In the foreword to A History of Horrors: The Rise and Fall of the House of Hammer, the company’s marquee star Peter Cushing writes, ”The adjective horror has a strong pull at the box office, but I prefer fantasy ... To my way of thinking, ‘horror’ conjures up events that actually happen, whereas most of the capers we got up to were mere figments of the fertile brains of imaginative writers who set out to take people’s minds off everyday unpleasantnesses.” By Cushing’s interpretation, The Damned (also known as These Are the Damned) might be Hammer’s most authentically horrific film. With its black-and-white “Hammerscope” photography, youth social problem bent, and explicit fixation on atomic-age anxieties, it’s a far cry from the saturated gothic phantasmagoria of the monster films most popularly associated with the studio. Yet it remains one of Hammer’s greatest films.

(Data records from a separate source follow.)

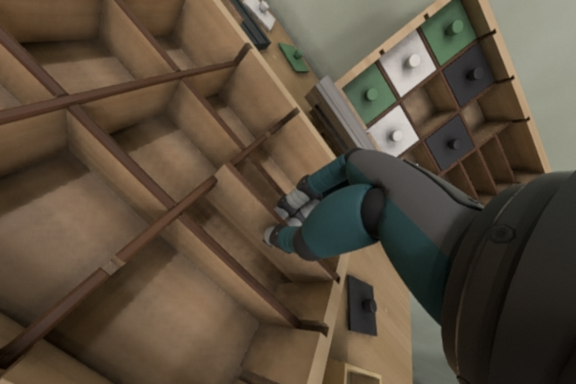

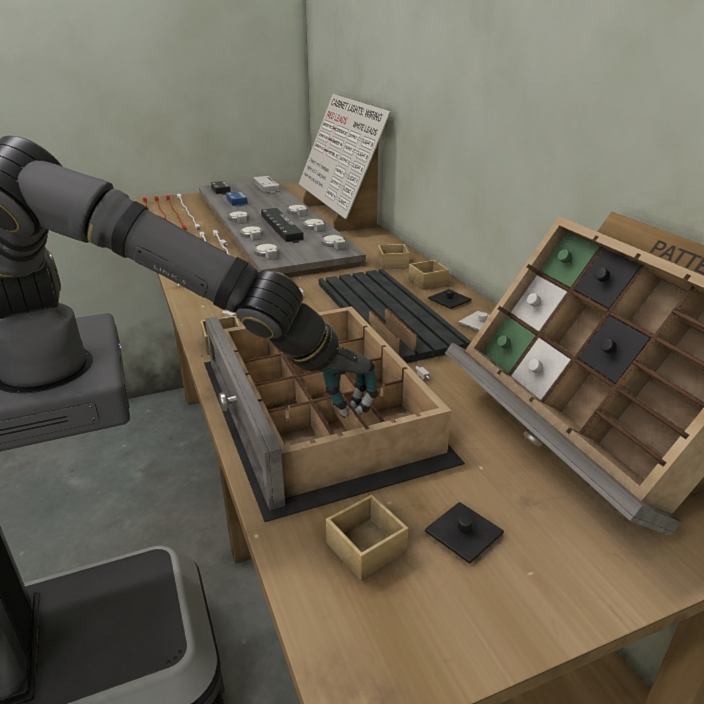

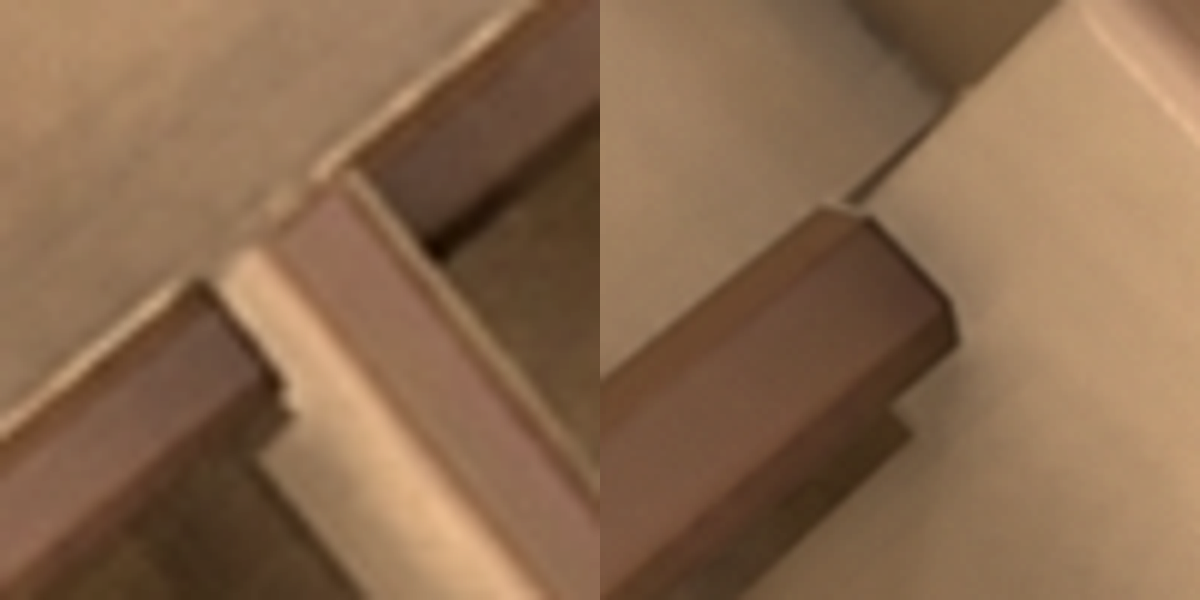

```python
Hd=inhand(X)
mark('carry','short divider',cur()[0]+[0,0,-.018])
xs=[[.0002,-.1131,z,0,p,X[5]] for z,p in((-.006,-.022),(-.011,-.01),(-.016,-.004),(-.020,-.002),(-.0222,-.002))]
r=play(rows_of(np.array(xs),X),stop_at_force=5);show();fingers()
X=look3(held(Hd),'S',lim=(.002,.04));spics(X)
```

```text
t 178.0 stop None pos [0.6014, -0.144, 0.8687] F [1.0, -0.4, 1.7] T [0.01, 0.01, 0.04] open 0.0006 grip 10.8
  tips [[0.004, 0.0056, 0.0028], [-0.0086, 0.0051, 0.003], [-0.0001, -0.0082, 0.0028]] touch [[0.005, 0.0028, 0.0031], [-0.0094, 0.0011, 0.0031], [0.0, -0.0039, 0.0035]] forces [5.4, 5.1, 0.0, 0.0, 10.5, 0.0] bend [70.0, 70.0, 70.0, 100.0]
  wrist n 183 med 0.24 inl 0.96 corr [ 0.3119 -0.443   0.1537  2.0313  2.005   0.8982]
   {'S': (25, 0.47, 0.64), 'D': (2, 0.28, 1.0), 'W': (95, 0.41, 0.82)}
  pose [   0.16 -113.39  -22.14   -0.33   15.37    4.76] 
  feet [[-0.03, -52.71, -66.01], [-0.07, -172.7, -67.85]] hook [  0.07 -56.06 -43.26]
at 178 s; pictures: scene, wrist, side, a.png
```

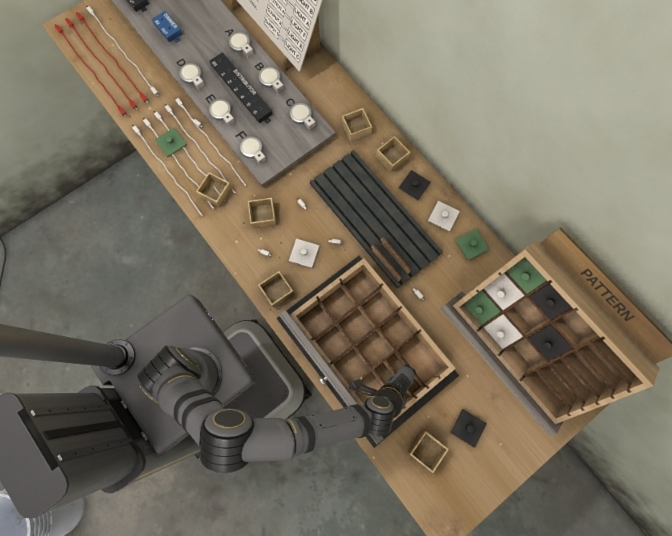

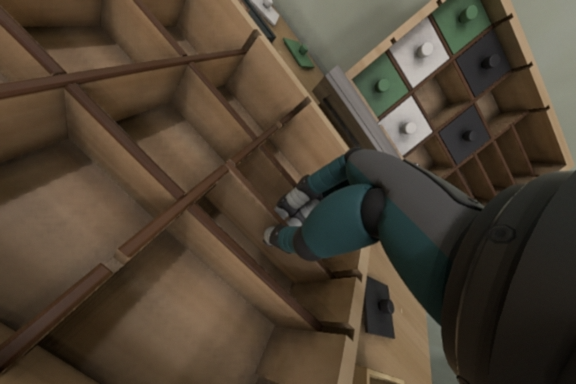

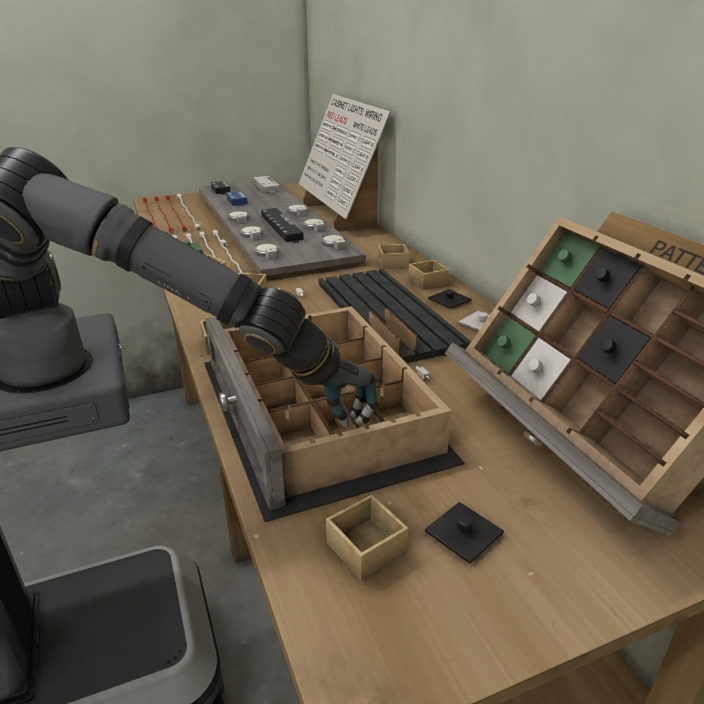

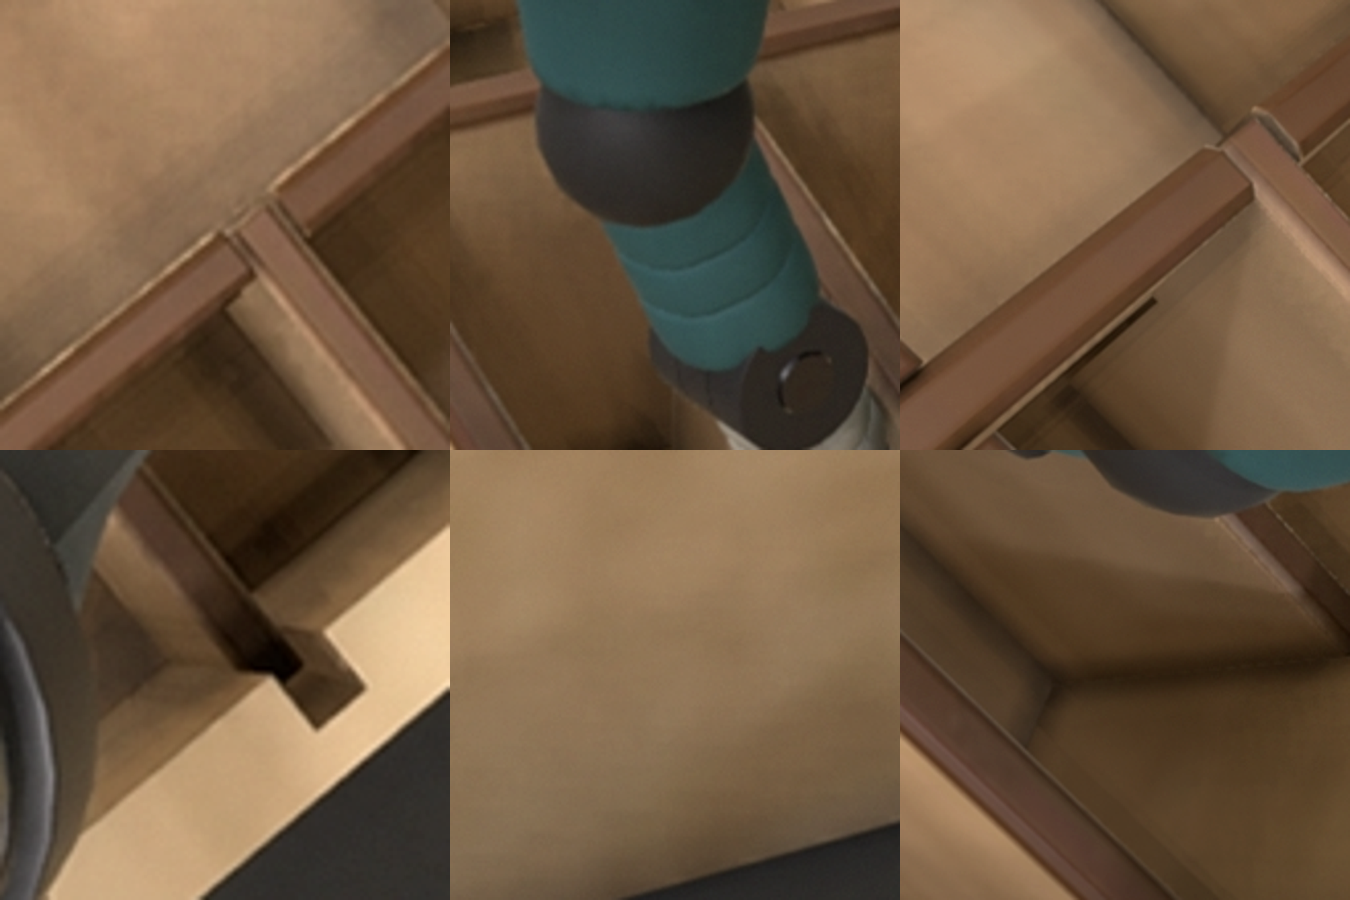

Completed in 1961, The Damned was released around the same time as blacklisted American expat filmmaker Joseph Losey’s prestige leftist class drama The Servant. Predating Sidney J. Furie’s seminal British biker flick The Leather Boys, The Damned initially seems like a rough-and-tumble forerunner to the mods and rockers phenomena of the mid-60s. Oliver Reed is King, the teddy boy leader of a leather-clad biker gang, who has a deviant fixation on his sister Joan (Shirley Ann Field). Although King is madly possessive of her, he enlists her to seduce men whom the gang can rob. One of these is the American Simon (Macdonald Carey), who is unexpectedly able to romance Joan (which, it must be admitted, requires a greater suspension of disbelief than the film’s subsequent science fiction elements). The couple flees to a craggy island cottage rented out by Swedish artist Freya (Viveca Lindfors), who makes existentially loaded Giacometti-esque sculptures. King tracks the rogue lovers down, and after a cliffside brawl the three end up inside a highly secure laboratory housing around a dozen children, who are the subjects of a strange experiment—one which leaves their flesh cold as death. To say more would spoil the film; suffice to say, with military scientists alerted to the intruders, the narrative is imbued with an urgent, unsettling aura of mystery.
The Damned is a deeply idiosyncratic film, one that begins with the bopping wail of an infectious rockabilly theme before abruptly settling into an unremittingly bleak register. Whether due to the film’s unorthodox structure or the film’s explicitly anti-nuclear, anti-government themes, it’s been heavily truncated in various forms of release. Tonight the Quad screens the original cut, and it’s one of the series’s must-sees.